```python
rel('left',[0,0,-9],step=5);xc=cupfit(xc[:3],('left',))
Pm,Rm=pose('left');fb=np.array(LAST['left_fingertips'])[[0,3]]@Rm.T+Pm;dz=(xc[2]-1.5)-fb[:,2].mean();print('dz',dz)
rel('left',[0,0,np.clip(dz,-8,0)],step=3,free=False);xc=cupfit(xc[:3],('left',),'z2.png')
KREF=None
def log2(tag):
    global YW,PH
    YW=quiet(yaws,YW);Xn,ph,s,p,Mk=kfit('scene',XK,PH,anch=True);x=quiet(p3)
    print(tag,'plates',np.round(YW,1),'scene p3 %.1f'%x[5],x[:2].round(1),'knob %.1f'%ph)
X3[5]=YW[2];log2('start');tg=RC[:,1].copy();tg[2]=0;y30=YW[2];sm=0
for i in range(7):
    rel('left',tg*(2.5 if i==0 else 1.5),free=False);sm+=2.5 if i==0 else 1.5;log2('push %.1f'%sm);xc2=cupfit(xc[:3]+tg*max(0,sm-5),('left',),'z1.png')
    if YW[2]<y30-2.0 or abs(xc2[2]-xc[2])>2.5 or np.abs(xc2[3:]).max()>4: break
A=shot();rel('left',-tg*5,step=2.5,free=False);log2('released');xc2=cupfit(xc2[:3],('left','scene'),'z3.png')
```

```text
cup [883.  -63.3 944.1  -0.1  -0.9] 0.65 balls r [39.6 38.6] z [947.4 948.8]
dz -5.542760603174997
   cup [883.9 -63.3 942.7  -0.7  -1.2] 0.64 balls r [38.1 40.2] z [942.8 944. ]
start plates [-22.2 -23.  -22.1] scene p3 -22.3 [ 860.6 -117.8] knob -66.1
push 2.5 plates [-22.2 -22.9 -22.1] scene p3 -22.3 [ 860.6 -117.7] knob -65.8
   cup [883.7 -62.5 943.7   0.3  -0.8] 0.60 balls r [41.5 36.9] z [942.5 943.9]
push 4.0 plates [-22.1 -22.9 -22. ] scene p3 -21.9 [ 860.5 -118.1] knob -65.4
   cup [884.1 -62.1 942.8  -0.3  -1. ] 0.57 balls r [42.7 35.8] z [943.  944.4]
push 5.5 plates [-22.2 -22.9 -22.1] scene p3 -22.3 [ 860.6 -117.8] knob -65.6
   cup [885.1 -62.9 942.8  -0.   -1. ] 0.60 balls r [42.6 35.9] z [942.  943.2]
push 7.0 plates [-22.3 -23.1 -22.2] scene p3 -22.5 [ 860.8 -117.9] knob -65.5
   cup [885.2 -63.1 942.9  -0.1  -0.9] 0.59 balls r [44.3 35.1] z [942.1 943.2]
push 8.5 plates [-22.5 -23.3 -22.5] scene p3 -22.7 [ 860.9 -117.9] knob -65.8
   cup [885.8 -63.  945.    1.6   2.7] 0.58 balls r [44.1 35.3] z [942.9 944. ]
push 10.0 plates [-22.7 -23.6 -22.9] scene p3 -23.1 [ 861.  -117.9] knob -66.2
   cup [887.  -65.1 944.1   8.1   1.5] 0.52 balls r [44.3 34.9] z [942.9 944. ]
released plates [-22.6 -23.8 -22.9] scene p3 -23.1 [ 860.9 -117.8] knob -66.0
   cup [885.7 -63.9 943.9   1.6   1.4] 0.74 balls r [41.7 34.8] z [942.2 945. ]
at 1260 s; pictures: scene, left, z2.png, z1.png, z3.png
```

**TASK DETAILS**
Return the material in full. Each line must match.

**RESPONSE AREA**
```python
rel('left',[0,0,-9],step=5);xc=cupfit(xc[:3],('left',))
Pm,Rm=pose('left');fb=np.array(LAST['left_fingertips'])[[0,3]]@Rm.T+Pm;dz=(xc[2]-1.5)-fb[:,2].mean();print('dz',dz)
rel('left',[0,0,np.clip(dz,-8,0)],step=3,free=False);xc=cupfit(xc[:3],('left',),'z2.png')
KREF=None
def log2(tag):
    global YW,PH
    YW=quiet(yaws,YW);Xn,ph,s,p,Mk=kfit('scene',XK,PH,anch=True);x=quiet(p3)
    print(tag,'plates',np.round(YW,1),'scene p3 %.1f'%x[5],x[:2].round(1),'knob %.1f'%ph)
X3[5]=YW[2];log2('start');tg=RC[:,1].copy();tg[2]=0;y30=YW[2];sm=0
for i in range(7):
    rel('left',tg*(2.5 if i==0 else 1.5),free=False);sm+=2.5 if i==0 else 1.5;log2('push %.1f'%sm);xc2=cupfit(xc[:3]+tg*max(0,sm-5),('left',),'z1.png')
    if YW[2]<y30-2.0 or abs(xc2[2]-xc[2])>2.5 or np.abs(xc2[3:]).max()>4: break
A=shot();rel('left',-tg*5,step=2.5,free=False);log2('released');xc2=cupfit(xc2[:3],('left','scene'),'z3.png')
```

```text
cup [883.  -63.3 944.1  -0.1  -0.9] 0.65 balls r [39.6 38.6] z [947.4 948.8]
dz -5.542760603174997
   cup [883.9 -63.3 942.7  -0.7  -1.2] 0.64 balls r [38.1 40.2] z [942.8 944. ]
start plates [-22.2 -23.  -22.1] scene p3 -22.3 [ 860.6 -117.8] knob -66.1
push 2.5 plates [-22.2 -22.9 -22.1] scene p3 -22.3 [ 860.6 -117.7] knob -65.8
   cup [883.7 -62.5 943.7   0.3  -0.8] 0.60 balls r [41.5 36.9] z [942.5 943.9]
push 4.0 plates [-22.1 -22.9 -22. ] scene p3 -21.9 [ 860.5 -118.1] knob -65.4
   cup [884.1 -62.1 942.8  -0.3  -1. ] 0.57 balls r [42.7 35.8] z [943.  944.4]
push 5.5 plates [-22.2 -22.9 -22.1] scene p3 -22.3 [ 860.6 -117.8] knob -65.6
   cup [885.1 -62.9 942.8  -0.   -1. ] 0.60 balls r [42.6 35.9] z [942.  943.2]
push 7.0 plates [-22.3 -23.1 -22.2] scene p3 -22.5 [ 860.8 -117.9] knob -65.5
   cup [885.2 -63.1 942.9  -0.1  -0.9] 0.59 balls r [44.3 35.1] z [942.1 943.2]
push 8.5 plates [-22.5 -23.3 -22.5] scene p3 -22.7 [ 860.9 -117.9] knob -65.8
   cup [885.8 -63.  945.    1.6   2.7] 0.58 balls r [44.1 35.3] z [942.9 944. ]
push 10.0 plates [-22.7 -23.6 -22.9] scene p3 -23.1 [ 861.  -117.9] knob -66.2
   cup [887.  -65.1 944.1   8.1   1.5] 0.52 balls r [44.3 34.9] z [942.9 944. ]
released plates [-22.6 -23.8 -22.9] scene p3 -23.1 [ 860.9 -117.8] knob -66.0
   cup [885.7 -63.9 943.9   1.6   1.4] 0.74 balls r [41.7 34.8] z [942.2 945. ]
at 1260 s; pictures: scene, left, z2.png, z1.png, z3.png
```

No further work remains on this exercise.